In the darkness, he saw two pallets on the floor. On one, a woman lay still, her breathing so shallow that it was hardly perceptible. On the other, a girl younger than Leo in a fetal position whined softly with every exhalation. His Active Scan flooded his area of vision with priority warnings.

[Patient: Unregistered (Adult Female)] [Status: Septic Shock - Renal Failure - Profound Dehydration - Comatose] [Vitals: BP 70/40, HR 50, SpO2 82%] [Mortality Probability: 98% within the hour.]
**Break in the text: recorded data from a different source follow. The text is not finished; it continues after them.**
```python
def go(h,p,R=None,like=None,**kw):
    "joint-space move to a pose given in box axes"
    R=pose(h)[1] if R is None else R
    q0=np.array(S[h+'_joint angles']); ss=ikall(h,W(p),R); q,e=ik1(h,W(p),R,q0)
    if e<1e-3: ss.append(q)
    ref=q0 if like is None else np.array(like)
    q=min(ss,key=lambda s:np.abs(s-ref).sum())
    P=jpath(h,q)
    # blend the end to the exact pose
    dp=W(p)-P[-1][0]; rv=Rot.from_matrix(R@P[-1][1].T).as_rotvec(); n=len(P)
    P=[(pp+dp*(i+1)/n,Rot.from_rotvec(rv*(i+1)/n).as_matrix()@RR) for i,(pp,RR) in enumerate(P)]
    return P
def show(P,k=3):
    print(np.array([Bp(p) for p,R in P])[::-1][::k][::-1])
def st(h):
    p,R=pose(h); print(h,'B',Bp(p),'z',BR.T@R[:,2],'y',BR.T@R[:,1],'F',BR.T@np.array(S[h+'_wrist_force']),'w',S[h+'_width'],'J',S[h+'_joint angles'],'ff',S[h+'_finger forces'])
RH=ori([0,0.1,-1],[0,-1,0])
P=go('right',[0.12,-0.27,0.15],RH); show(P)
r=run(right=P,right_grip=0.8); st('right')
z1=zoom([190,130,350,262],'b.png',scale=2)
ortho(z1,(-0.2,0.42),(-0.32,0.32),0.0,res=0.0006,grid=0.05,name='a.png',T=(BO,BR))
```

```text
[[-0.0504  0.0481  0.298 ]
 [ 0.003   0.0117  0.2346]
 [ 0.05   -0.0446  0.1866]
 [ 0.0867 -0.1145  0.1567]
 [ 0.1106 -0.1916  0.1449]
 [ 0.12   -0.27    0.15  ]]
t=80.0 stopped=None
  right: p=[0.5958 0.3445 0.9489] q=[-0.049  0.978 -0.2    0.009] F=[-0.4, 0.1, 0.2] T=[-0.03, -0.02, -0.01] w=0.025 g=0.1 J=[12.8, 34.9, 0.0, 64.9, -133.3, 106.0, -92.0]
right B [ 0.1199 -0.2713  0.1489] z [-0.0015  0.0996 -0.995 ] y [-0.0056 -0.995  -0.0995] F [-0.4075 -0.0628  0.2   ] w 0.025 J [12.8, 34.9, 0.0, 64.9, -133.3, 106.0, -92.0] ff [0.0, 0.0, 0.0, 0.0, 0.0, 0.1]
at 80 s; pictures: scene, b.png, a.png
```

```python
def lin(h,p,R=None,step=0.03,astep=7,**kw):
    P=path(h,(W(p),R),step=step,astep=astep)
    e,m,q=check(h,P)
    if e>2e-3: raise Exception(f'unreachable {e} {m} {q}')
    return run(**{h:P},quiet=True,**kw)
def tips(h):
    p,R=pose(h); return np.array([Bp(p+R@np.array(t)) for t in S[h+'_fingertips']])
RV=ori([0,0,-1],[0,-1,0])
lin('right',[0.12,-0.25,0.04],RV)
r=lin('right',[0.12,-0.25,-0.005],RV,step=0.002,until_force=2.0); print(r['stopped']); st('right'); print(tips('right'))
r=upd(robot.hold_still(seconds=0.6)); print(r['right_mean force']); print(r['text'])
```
[Patient: Unregistered (Juvenile Female)] [Status: Severe Gastroenteritis - Severe Dehydration - Electrolyte Imbalance] [Vitals: BP 90/60, HR 130, SpO2 91%] [Mortality Probability: 75% within 4 hours.]

The mother was almost nonexistent. A ghost at the door. The girl, however. the girl persevered.

"Mama won't wake up," Leo whispered, his voice cracking. He stood rigidly in the doorway, not wanting to move closer, as if illness itself were a monster that would leap from the darkness and destroy him as well.

Alexander's medical training screamed for an IV line, for bags of lactated ringers, for antibiotics, for a high-tech ICU. He got none of those. He was administered a pot of clean water and a packet of oral rehydration salts.

It was like fighting a forest fire with a squirt gun.

A cold comforting presence roused at the edge of his awareness. The world did not break apart this time, but the Obelisk's message streamed across the desolate diagnostic screens, its blue script a wintry opposite to the hut's heat.

[Quest: The First Carving - Main Objective Underway.] [Secondary Objective: Administer Oral Rehydration Therapy to the Critical.] [Tertiary Objective: Identify and Seal the Source of Contamination.] [Note: Hydration is the key. Without it, all other interventions are for naught.]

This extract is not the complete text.